У окна спиной ко мне стояла женщина, высокая, стройная. Я подумал, что это Рита, но тут же понял, что ошибся. Когда щелкнул замок, она обернулась, но против солнца лица видно не было, только светлым ореолом вспыхнули волосы, как нимб какой-нибудь Богородицы на старинной иконе.
Наверное, красивая. Интересно, кого она ждет?
Оказалось — меня. Когда она без стука распахнула дверь и положила на стол повестку, я быстро прокрутил в памяти, по какому делу и в качестве кого может проходить у меня такая дама.
Худощава, тонкие черты лица, красивые задумчивые глаза, маленькая головка на длинной шее. Подчеркнуто прямая спина, плечи шире бедер, длинные тонкие ноги. Несмотря на рост, высокая «шпилька», безукоризненно сидящий дорогой велюровый костюм, который не купить в свободной продаже.
Картинка из французского журнала мод.
В прошлом году, когда обворовали городской Дом моделей, ко мне приходили многочисленные свидетельницы — яркие, экзотические пташки-манекенщицы, модельеры, со стандартными фигурами, в броских ультрасовременных нарядах, и это служило коллегам источником однообразных и не слишком остроумных шуток. Но сейчас у меня в производстве не было ни одного подобного материала.
Разглядывание посетительницы затянулось, и уголки ее губ дрогнули в едва заметной улыбке. Я перевел взгляд на повестку и чуть не присвистнул:
— Это вы — Нежинская?!
Улыбка стала явной.
— Да, Нежинская Мария Викторовна. Почему вас это удивляет?
Я достал нужную папку и вытряхнул маленькую фотографию.
— Вашего фотографа следует привлечь к уголовной ответственности за такой снимок!
Нежинская рассмеялась. Она не стала говорить обычных в подобных случаях слов о своей нефотогеничности, просто приняла комплимент как должное, так же, как свое право без стука входить в любую дверь. Но я не собирался говорить ей комплиментов! А выходит — сказал. Впрочем, скорее она своей реакцией превратила нейтральную фразу в комплимент. Пожалуй, ухо с ней надо держать востро!
— Садитесь.
— Спасибо.
Села она аккуратно на краешек стула, положив изящную кожаную сумочку на плотно сдвинутые колени.
— У вас, наверное, уйма работы, как в фильмах про следователей?
Держалась Нежинская уверенно, даже первой начала разговор, превращая допрос в светскую беседу.
— Я не следователь.
Она вопросительно подняла брови, ожидая разъяснении, но я перехватил инициативу вовсе не для того, чтобы объяснять разницу между следователем и инспектором ОУР.
— А как вам работается?
Она улыбнулась:
— Работа как работа.
— Как себя чувствуете?
— Почти нормально.
Улыбка ей шла, и она это знала, поэтому выработала манеру, разговаривая, улыбаться.
— При резких движениях рана побаливает, но это скоро пройдет. Врач сказал, что мне повезло.
Она опять обаятельно улыбнулась.
— Потому что в вас выстрелили?
Почувствовав мое раздражение, она стала серьезной.
— Ну что вы! Потому что не попали.
— А кто мог в вас стрелять?
— У меня уже спрашивали. — Нежинская совсем по-девчоночьи пожала плечами. — Но я не знаю. Тут какая-то ошибка.

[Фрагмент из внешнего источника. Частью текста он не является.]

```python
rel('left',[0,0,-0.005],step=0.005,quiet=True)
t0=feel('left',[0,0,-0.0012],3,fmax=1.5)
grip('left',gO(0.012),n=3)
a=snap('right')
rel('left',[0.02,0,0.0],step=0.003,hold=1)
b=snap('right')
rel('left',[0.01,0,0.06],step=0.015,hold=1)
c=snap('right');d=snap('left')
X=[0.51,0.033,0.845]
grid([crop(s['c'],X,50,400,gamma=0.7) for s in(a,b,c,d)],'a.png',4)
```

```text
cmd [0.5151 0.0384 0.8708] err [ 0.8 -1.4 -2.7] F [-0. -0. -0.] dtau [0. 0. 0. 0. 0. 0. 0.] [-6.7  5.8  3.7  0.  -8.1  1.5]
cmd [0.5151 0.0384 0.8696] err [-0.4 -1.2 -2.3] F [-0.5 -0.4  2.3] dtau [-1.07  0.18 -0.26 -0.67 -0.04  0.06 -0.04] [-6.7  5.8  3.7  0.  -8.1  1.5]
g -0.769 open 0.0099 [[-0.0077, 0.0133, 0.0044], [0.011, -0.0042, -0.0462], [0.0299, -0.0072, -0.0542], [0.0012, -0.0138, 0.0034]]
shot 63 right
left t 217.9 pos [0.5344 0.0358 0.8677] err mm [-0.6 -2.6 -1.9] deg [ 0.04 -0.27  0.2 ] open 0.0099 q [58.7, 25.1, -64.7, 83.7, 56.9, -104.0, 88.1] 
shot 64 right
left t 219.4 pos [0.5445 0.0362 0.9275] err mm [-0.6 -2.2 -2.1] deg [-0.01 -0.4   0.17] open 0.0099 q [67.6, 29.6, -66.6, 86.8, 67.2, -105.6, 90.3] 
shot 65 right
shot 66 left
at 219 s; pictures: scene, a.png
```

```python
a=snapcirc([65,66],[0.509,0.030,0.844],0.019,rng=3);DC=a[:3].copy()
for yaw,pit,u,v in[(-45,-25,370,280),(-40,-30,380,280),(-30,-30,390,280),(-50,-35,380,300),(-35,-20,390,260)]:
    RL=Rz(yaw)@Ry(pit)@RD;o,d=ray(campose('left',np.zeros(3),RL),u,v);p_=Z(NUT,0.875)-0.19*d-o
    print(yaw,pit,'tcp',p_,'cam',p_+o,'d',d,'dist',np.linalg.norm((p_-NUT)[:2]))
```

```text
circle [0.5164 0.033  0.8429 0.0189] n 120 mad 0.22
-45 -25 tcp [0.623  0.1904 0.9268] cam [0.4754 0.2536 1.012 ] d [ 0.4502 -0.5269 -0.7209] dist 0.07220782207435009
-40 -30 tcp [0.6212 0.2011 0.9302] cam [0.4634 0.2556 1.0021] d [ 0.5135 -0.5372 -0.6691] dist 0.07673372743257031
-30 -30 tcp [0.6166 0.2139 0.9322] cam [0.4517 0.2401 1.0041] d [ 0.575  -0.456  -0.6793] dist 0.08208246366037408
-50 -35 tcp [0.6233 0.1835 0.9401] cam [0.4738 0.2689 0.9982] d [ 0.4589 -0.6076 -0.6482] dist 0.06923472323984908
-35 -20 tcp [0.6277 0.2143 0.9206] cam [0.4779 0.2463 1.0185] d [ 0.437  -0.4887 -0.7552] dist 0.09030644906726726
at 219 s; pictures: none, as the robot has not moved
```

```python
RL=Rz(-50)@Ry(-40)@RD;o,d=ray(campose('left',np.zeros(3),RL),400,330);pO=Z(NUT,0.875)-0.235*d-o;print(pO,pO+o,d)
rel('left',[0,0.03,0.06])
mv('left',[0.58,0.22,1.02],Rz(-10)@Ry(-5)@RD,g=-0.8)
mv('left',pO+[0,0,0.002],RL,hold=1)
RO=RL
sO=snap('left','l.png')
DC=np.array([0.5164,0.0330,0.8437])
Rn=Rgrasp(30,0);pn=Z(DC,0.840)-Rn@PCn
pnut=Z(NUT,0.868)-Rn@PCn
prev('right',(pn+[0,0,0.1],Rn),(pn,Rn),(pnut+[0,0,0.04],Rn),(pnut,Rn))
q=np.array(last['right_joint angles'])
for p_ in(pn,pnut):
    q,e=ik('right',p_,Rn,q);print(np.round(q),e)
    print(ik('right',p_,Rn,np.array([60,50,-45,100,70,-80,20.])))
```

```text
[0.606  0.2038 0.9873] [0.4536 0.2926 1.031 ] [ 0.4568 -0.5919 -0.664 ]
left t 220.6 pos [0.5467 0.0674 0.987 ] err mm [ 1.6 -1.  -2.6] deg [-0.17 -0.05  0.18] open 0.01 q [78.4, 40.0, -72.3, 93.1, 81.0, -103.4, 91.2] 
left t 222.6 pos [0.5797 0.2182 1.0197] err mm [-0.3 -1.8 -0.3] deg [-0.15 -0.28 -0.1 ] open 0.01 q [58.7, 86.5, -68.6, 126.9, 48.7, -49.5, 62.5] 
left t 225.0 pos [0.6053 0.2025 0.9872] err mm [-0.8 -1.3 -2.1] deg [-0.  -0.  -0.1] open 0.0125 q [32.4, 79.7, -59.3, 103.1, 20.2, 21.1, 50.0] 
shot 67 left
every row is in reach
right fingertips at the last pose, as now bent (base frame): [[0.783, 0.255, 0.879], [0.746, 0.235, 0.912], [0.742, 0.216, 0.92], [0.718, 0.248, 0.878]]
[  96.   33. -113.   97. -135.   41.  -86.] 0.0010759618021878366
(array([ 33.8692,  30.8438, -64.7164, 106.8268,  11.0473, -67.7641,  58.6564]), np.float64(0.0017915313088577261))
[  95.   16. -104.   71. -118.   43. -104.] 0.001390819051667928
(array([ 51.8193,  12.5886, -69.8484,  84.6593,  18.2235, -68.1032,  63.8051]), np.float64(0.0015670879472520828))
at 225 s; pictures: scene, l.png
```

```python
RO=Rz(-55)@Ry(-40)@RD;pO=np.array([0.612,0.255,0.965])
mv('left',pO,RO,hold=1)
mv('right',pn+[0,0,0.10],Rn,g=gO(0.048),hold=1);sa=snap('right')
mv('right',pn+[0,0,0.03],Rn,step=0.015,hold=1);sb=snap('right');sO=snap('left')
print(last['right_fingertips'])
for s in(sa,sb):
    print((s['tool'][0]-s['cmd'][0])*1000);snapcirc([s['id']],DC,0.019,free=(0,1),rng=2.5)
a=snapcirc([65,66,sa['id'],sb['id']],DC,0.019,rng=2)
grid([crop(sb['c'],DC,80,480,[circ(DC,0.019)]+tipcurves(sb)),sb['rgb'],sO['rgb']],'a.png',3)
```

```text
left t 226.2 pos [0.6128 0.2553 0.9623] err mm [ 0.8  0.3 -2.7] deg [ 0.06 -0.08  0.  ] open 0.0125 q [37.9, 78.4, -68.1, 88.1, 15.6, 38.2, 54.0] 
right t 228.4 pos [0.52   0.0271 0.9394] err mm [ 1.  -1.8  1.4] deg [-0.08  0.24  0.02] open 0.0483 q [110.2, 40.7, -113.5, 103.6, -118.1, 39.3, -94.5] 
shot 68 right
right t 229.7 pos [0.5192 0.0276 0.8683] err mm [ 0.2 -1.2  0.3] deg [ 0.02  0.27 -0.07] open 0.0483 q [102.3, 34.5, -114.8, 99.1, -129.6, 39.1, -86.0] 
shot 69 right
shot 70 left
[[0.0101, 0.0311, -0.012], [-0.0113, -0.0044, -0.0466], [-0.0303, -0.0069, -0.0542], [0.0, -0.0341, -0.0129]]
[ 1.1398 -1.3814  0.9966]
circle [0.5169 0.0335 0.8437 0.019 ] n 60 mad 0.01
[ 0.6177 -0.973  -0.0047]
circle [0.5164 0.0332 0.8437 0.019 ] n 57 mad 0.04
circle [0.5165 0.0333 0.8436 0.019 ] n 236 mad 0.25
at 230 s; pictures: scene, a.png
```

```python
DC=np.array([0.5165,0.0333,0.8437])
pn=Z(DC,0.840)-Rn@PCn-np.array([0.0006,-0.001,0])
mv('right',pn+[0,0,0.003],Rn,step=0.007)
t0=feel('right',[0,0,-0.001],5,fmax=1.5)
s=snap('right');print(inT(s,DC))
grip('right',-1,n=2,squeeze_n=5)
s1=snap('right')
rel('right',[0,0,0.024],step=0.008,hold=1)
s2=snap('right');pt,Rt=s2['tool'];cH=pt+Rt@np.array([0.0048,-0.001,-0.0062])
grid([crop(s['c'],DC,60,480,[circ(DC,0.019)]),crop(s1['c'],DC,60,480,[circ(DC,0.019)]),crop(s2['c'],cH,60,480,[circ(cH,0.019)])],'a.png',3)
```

Она поморщилась, видно, пошевелила рану, и мне стало ее жаль, разом пропала настороженность и желание ловить на мелких неточностях и противоречиях в предыдущих показаниях. Я все-таки попробовал зайти то с одного, то с другого бока, но слышал одно и то же: не знаю, ума не приложу, понятия не имею.
В том, что не касалось происшествия. Нежинская была словоохотливой, непринужденно поддерживала разговор, по своей инициативе пересказала несколько городских сплетен, вспомнила забавный случай из студенческой жизни.
Она была приятной собеседницей и вообще производила хорошее впечатление.
Чувствовалось, что она привыкла быть в центре внимания и умеет такое внимание поощрять. Это могло ничего не значить, а могло значить очень многое.